These observations are applicable, more or less, to the whole body of our æsthetic interests—whether they be roused by objects we deem relatively trivial, or by objects which are admittedly rare and splendid. But while neither fit comfortably into a purely naturalistic framework, it is only the second which, in virtue of their intrinsic quality, demand a source beyond and above the world of sense perception. Here, then, we are face to face with a new question. So far we have been concerned to ask whether that which is admittedly valuable can be plausibly attributed to chance. Now we must ask whether that which is attributed to chance can thereafter retain its value. Of these questions the first is germane to the ordinary argument from design. It is the second which chiefly concerns us in these lectures.
Perhaps an affirmative answer may seem to have been already given by implication.64 The admission that the second problem only touches the highest values in the æsthetic scale may be thought to render the whole inquiry vain. And the admission cannot be avoided. No one supposes that when we are looking (for example) at an acrobat, it matters in the least what we think of the universe.
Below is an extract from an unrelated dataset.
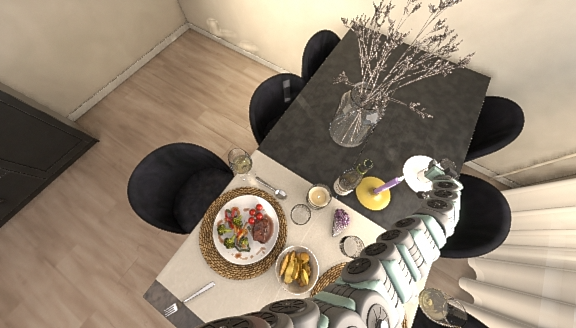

Our beliefs and disbeliefs about the Cosmic order will not modify either in quantity or quality such satisfaction as we can derive from the contemplation of his grace and agility. Where, then, it will be asked, do we reach the point in the æsthetic scale at which values begin to require metaphysical or theological postulates? Is it the point where beauty begins? If so, who determine where this lies; and by what authority do they speak?
Evidently we are here on difficult and delicate ground. On questions of taste there is notoriously the widest divergence of opinion. Nor, if we regard our æsthetic interests simply as the chance flotsam and jetsam of the evolutionary tides, could it well be otherwise. If there be practically no “limits of deviation” imposed by selection; if, from a survival point of view, one taste be as good as another, it is not the varieties in taste which should cause surprise so much as the uniformities.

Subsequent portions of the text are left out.